2 Responses to “Double Match Point”

  1. Bruce Elfenbein Says:
    One double matchpoint that, at least in retrospect, I am glad that I lost was in a PSRA A league match when I lost to Kit Spahr. Unfortunately, he died of cancer shortly later.
  2. Guy Cipriano Says:
    Jimbo- how right you are.
    The geniuses who decided to install the 11 point PAR system in the USA should be excoriated.The former 15 point system was better by a country mile- you got that right. Further, There are going to be some matches finished in 7 minutes in the juniors. At least hardball doubles has kept the traditional scoring system, to which the phrase If It Ain’t broke don’t fix it, applies brilliantly.

    I keep hoping for some POSITIVE changes being made by the USSRA or the PSA- like speeding up the ball a little bit to allow for increased winners. Instead decisions like throwing Railstation ( in which a small fortune was spent on development) under the bus are implimented.
    Why???

Sports Illustrated Covers

Speaking of magazine covers featuring squash, Sports Illustrated has been on my mind recently. It is the fiftieth anniversary of the first (and probably, the way things are going, last) time a squash player was featured on the cover of the world’s most famous sports magazine. 

The cover of the 10 February 1958 Sports Illustrated issue featured Henri Salaun and Diehl Mateer. Henri was in the foreground and Diehl leaned, in a classical pose, against the side wall. Dan Weiner took the shot in an old court at the University Club in New York. Weiner had scheduled a late afternoon photo session. Diehl later told me that he had been rushing from work and arrived just in time to change into his whites and so did not have time to shave. (You can’t notice.) Diehl was wearing shorts. In a few years, once his singles career wound down, he wore only cricket flannel trousers on the squash court, in what became a signature look.

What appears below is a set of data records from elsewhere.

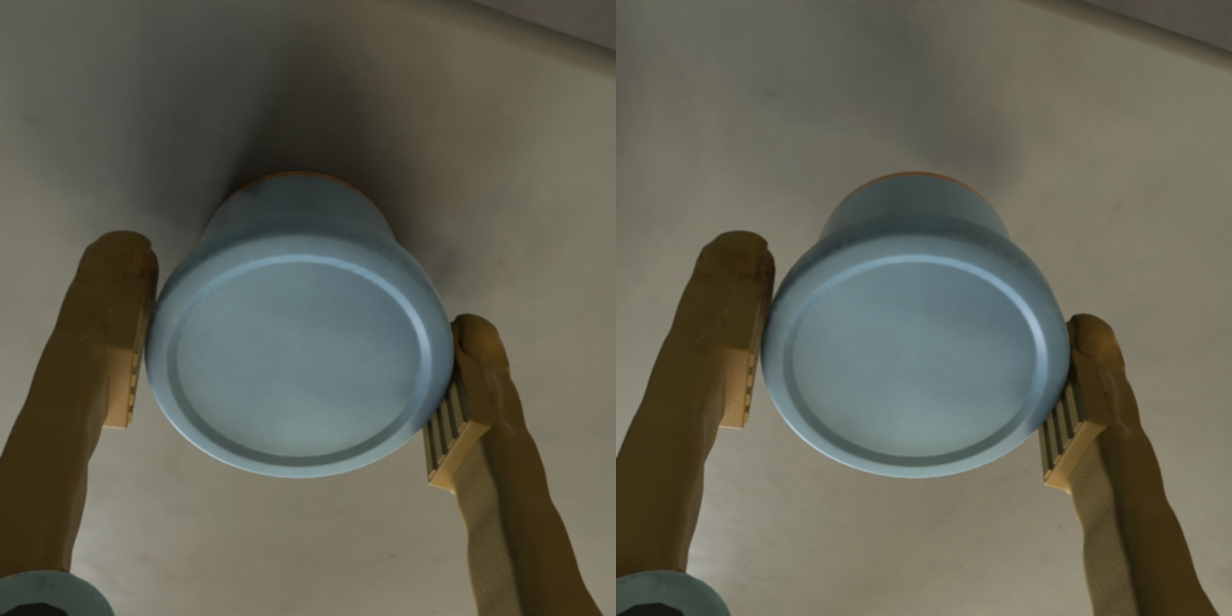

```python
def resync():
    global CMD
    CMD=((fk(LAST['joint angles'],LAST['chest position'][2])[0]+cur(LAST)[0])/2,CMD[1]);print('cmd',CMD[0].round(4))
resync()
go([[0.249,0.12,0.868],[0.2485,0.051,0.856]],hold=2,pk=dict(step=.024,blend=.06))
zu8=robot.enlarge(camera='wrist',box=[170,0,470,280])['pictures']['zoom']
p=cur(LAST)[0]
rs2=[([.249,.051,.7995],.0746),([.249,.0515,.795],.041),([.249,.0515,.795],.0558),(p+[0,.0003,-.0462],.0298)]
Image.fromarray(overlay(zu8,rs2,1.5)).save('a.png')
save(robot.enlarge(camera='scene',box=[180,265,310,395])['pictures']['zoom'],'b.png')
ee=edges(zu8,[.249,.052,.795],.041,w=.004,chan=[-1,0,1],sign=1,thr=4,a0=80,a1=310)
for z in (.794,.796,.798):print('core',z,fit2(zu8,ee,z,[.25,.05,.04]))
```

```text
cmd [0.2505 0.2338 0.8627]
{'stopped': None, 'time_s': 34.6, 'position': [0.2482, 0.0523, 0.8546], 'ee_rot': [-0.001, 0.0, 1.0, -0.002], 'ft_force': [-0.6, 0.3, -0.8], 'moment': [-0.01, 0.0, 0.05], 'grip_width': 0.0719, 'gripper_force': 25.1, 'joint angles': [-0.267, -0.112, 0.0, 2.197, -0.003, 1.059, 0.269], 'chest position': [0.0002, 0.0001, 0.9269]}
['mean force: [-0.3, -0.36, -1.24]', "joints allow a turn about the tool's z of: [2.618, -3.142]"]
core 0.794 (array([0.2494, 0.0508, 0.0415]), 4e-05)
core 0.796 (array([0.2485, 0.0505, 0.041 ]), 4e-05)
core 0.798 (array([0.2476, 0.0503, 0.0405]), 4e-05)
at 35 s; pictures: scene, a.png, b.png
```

The big storm about the cover was Henri’s pose. He held out his Bancroft racquet, the emblem on the throat almost thrust at the camera. Henri later told me that it was innocent, that his racquet just happened to be there when Weiner was shooting. But for many in the squash world, the joy of having squash players on the cover of SI was instantly tainted by the fact that Henri was hawking a racquet—he worked as a salesman for a sporting goods firm (he started his own company in 1969, Henri Salaun Sports, a firm that he still runs today at age eighty-two.) Interestingly, Diehl played with the same racquet, but his left hand (consciously?) covered the emblem on the throat.

Perhaps Diehl and Henri, as cover boys, might merit a short obituary in SI when they die. Joe Alston, the only badminton player to grace a SI cover (in March 1955) got a mention in the “For the Record” page when he passed away this spring.

As for the other racquet sports, there is a SI shutout. A racquetballer has never appeared on the cover, nor champions of paddle tennis, racquets, court tennis or ping pong. But tennis, yes. Seventy-eight times.

One Response to “Sports Illustrated Covers”

  1. Matthew Says:
    By following the link to the SI archive, you can see the contents of this issue, which features a spread of color photos of Salaun and Mateer going at it. Despite all the differences between 1950s hardball and the game we play today, you can still sense the common thread from these pictures.